A Cold, Icy, and Perfect Present

My mother gave me and my sister a mountain when we were young. Chairlifts and an aerial tram under the Christmas tree promised cold days and clear fun. A T-bar baited us with an independence we hadn't yet known. You see, two precious passes wrapped by my mother in vision and reindeer paper lay under our tree. The Little Drummer Boy hanging from a thin branch announced our new place in the world: my sister and I were to become skiers.

Every Saturday morning, then, and for many years after, my mom left us at the foot of Jay Peak with lunch, each other, and seven hours of snowy bliss. At eight years old, I had Saturdays and my sister to myself. The mountain was ours. Hot shots in our own heads.

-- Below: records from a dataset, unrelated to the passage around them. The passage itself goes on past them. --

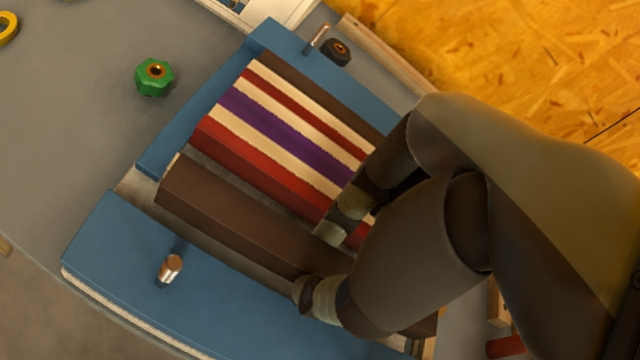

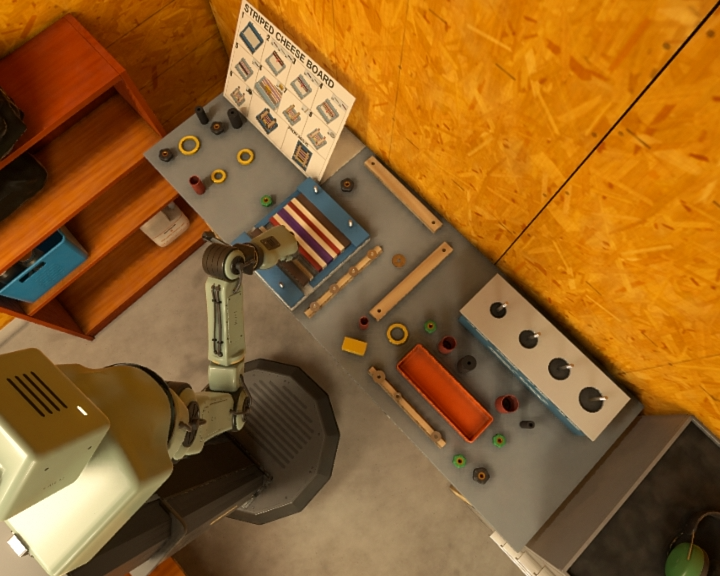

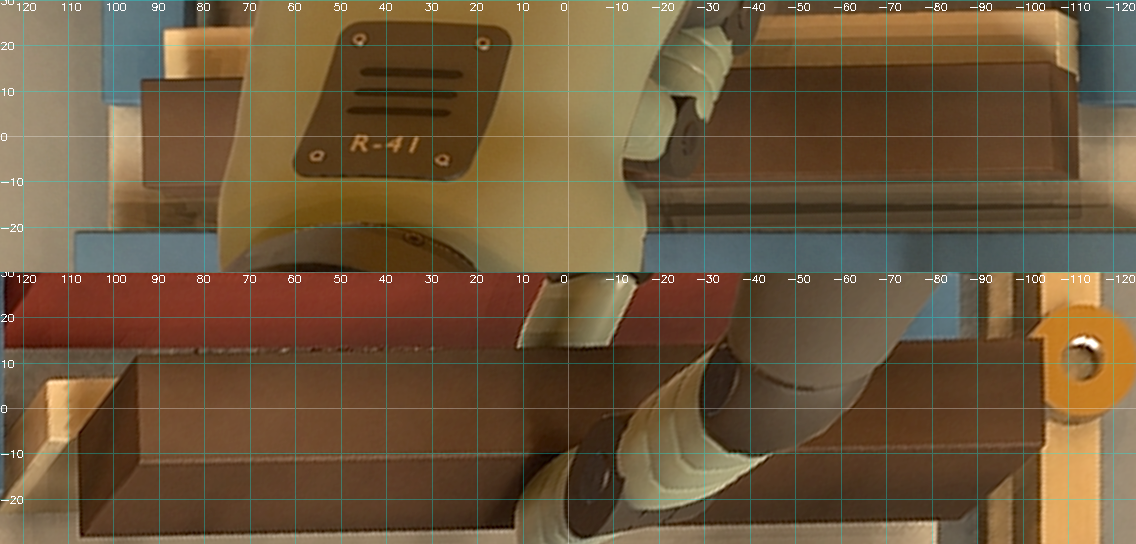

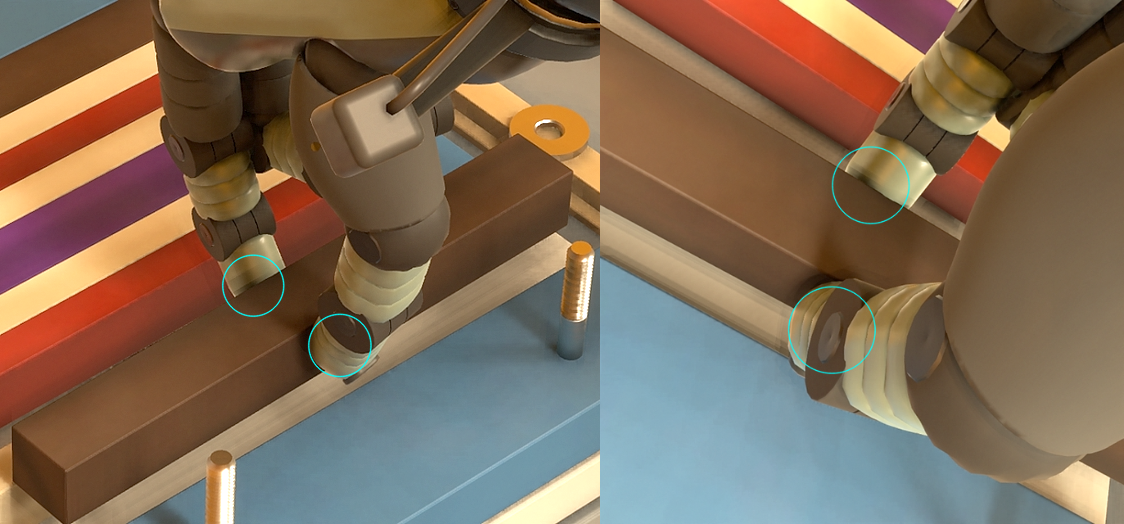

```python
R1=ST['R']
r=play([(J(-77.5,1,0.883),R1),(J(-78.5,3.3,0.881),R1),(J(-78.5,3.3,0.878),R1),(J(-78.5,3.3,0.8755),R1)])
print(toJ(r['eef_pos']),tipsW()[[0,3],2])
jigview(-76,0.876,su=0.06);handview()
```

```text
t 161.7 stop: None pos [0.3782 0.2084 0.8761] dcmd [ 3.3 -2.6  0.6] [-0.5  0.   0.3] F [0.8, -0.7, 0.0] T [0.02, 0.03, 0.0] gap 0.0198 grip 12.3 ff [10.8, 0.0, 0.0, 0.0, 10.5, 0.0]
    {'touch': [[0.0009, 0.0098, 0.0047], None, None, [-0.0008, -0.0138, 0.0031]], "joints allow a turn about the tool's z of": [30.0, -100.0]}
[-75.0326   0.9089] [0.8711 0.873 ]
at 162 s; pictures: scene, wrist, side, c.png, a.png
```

We screamed down slopes beyond our ability, riding icy nerves that were sharper than any black diamond. We pushed boundaries – both our own and the mountain’s, learning something about strength and humility as we crashed into trees, took wrong turns over moguls, and grew, eventually, into decent skiers. We knew how to get to the secret runs and the good hot chocolate. We practiced our French with folks from Quebec and pretended we were from Quebec ourselves. We could do or be anything with those long slender sticks stretching out in front of us, propelling us toward the possible, binding us to each other and a cold joy. Eight years old, and on top of the Green Mountain world.


I skied for six years before life took me away from the mountains. After nearly a double decade of doing mostly other things, two years ago, I once again snapped into my bindings and rode the snow. Sometimes, usually when I'm on a lift or stopped by the sun setting on the Cascades, I wonder how someone born into the snow on a cold edge between Canada and the United States, how someone who skied both sides of the map, let it go so easily. How did I step out of my skis one day and let twenty years slip by before I thought to put them on again? What else have I given up with such little fight?

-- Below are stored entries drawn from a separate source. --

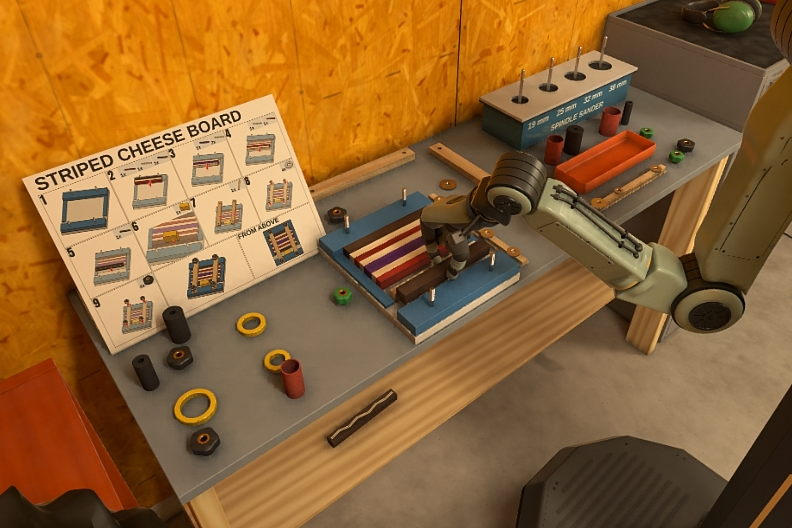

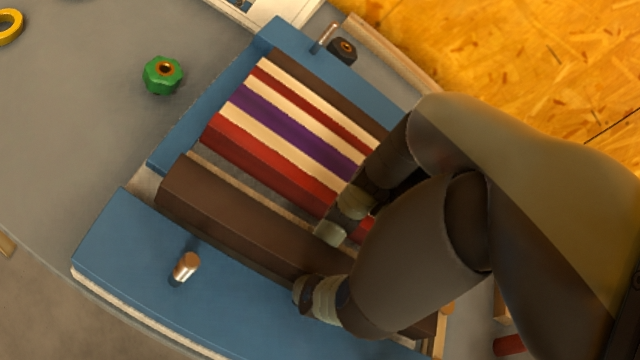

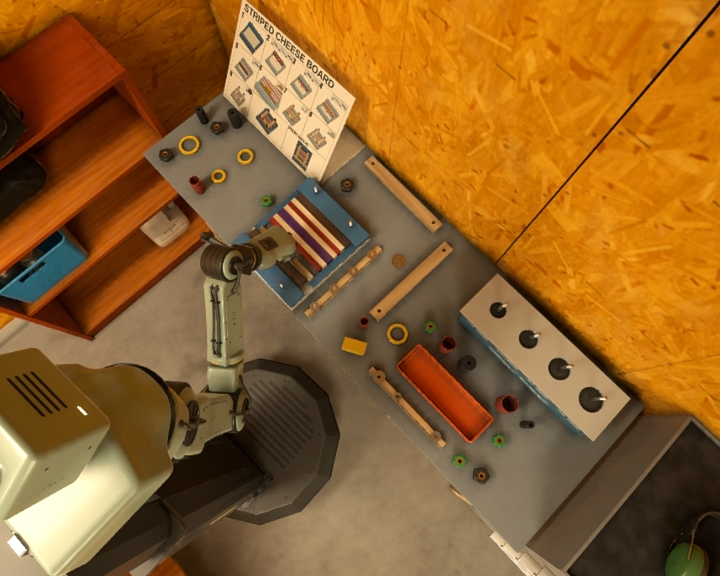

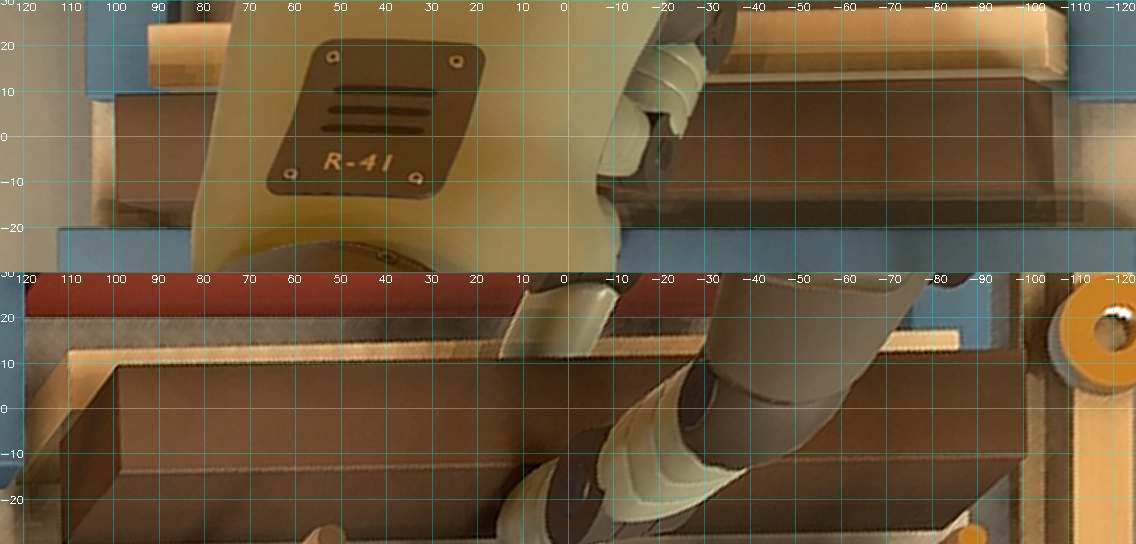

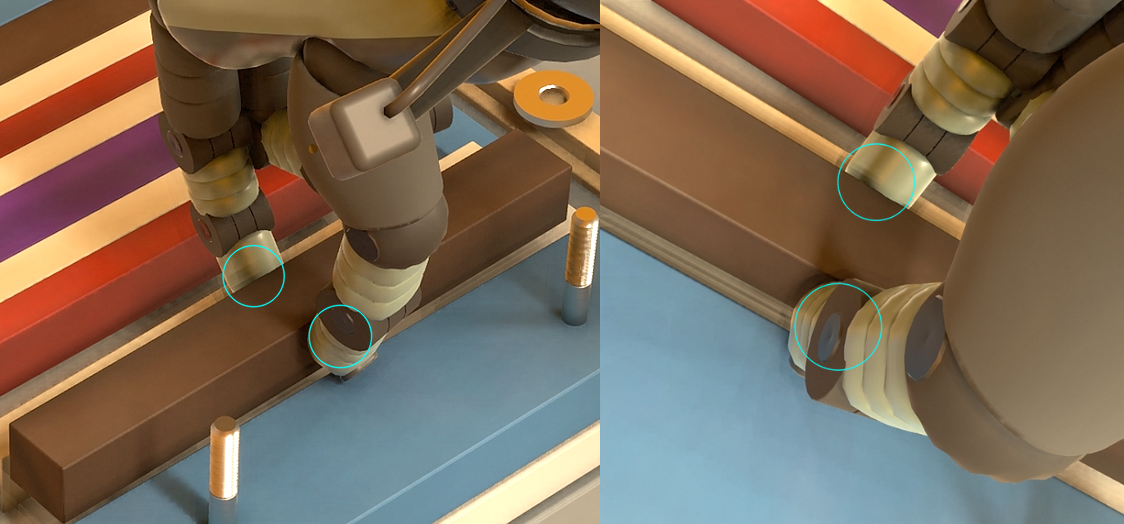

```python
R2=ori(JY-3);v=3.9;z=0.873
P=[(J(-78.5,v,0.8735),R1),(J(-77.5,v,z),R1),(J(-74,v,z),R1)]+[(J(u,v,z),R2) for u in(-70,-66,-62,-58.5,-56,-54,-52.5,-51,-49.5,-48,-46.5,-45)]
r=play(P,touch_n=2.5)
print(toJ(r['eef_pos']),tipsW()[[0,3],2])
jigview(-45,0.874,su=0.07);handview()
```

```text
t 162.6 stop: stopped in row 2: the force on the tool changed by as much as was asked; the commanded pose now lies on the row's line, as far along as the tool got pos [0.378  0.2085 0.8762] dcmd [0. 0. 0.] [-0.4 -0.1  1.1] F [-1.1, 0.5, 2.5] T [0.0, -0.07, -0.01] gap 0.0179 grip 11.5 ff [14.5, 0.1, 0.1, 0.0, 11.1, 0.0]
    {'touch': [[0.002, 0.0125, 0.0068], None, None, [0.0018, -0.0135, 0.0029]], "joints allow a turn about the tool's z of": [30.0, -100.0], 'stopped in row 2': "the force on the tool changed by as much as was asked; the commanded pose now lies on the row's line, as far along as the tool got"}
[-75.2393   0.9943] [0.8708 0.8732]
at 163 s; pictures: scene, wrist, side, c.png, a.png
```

I think, how from an early age we learn to hang Do Not Enter signs on our bodies. My sister and I wrapped, buttoned, and zipped up to protect what lay beneath. Mittens, hats, and protective layers keep the unwanted from entering. So much care taken to safeguard what lies within, yet winter, like so much else, finds our unguarded openings. Openings big enough for an entire season to fit through. More if you dare. 


I think of my sister at six or seven years old tackling the steeps. She used the same style then that she uses today in her skiing or with her children - fast, fun, fearless, and feet first. No, that's not quite it. Her style is heart first; the rest follows. At seven years old, her boldness on an icy run called the Green Mountain Boys revealed a glacier-sized courage that still makes mountains and older sisters proud.   

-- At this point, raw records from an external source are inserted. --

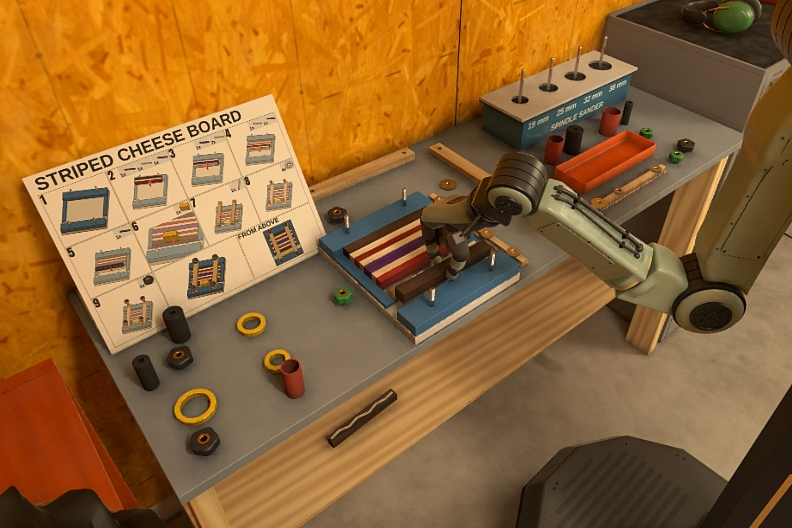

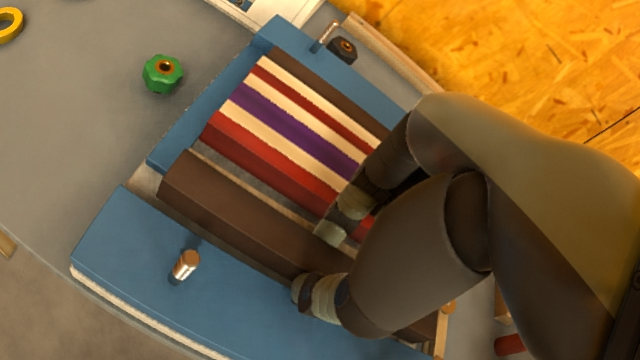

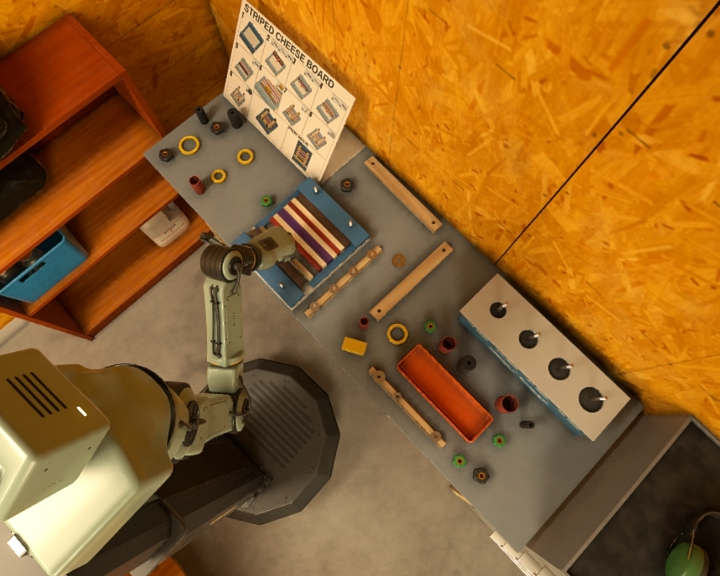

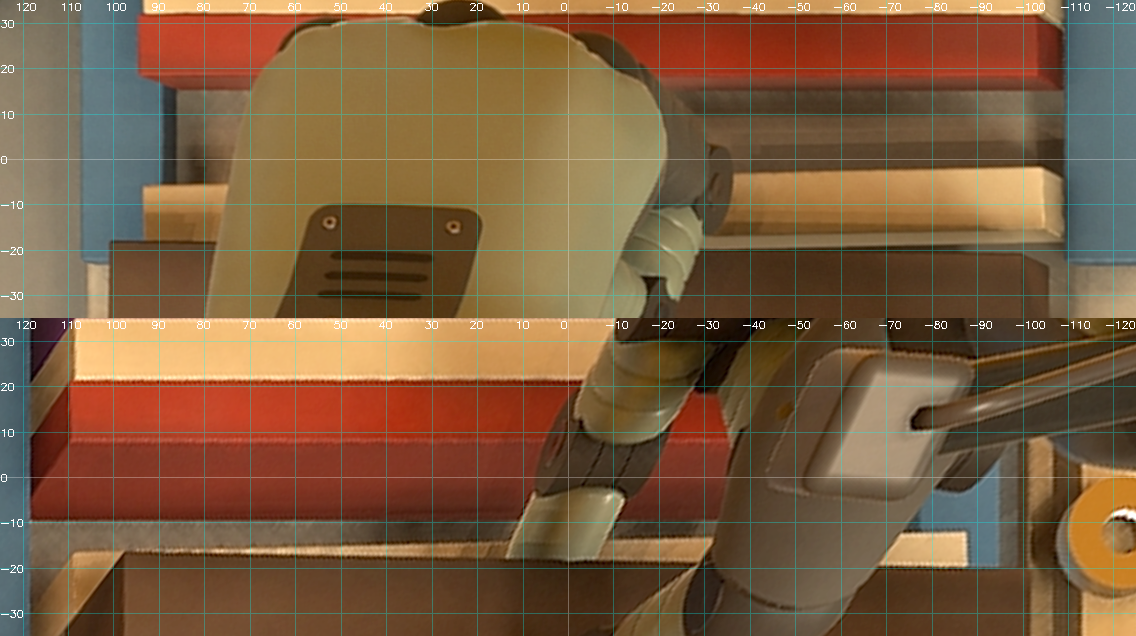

When I was eight, my mom gave me a a cold, icy, and perfect present that has spanned decades, countries, and circumstance. I hope one day to give such a gift to someone; a gift that endures time and encourages the unconsidered.  


These days, I ski a different mountain and my sister lives too far away, but as I load my skis into the truck, reflect on the past and remember the future, I think: what a cold, icy, and perfect present.



Friday, December 2, 2011

Baiku

Photo by Inmagine
Frost nipping at wheels
Chilled nose, toes, and derailleurs
Black car parked at home.

Thursday, November 17, 2011

Consider the Hummingbird


In his essay Joyas Voladoras, Brian Doyle instructs his readers to consider the hummingbird for a long moment. Four days ago, I spent the morning following his direction as I photographed these smallest of birds with the stoutest of hearts. 


If you have a moment today, consider the hummingbird. If you have more than a moment, consider Doyle's essay. The pictures are mine, but the words are all his.


A hummingbird's heart beats ten times a second. A hummingbird's heart is the size of a pencil eraser. A hummingbird's heart is a lot of the hummingbird. Joyas voladoras, flying jewels, the first white explorers in the Americas called them, and the white men had never seen such creatures, for hummingbirds came into the world only in the Americas, nowhere else in the universe, more than three hundred species of them whirring and zooming and nectaring in hummer time zones nine times removed from ours, their hearts hammering faster than we could clearly hear if we pressed our elephantine ears to their infinitesimal chests.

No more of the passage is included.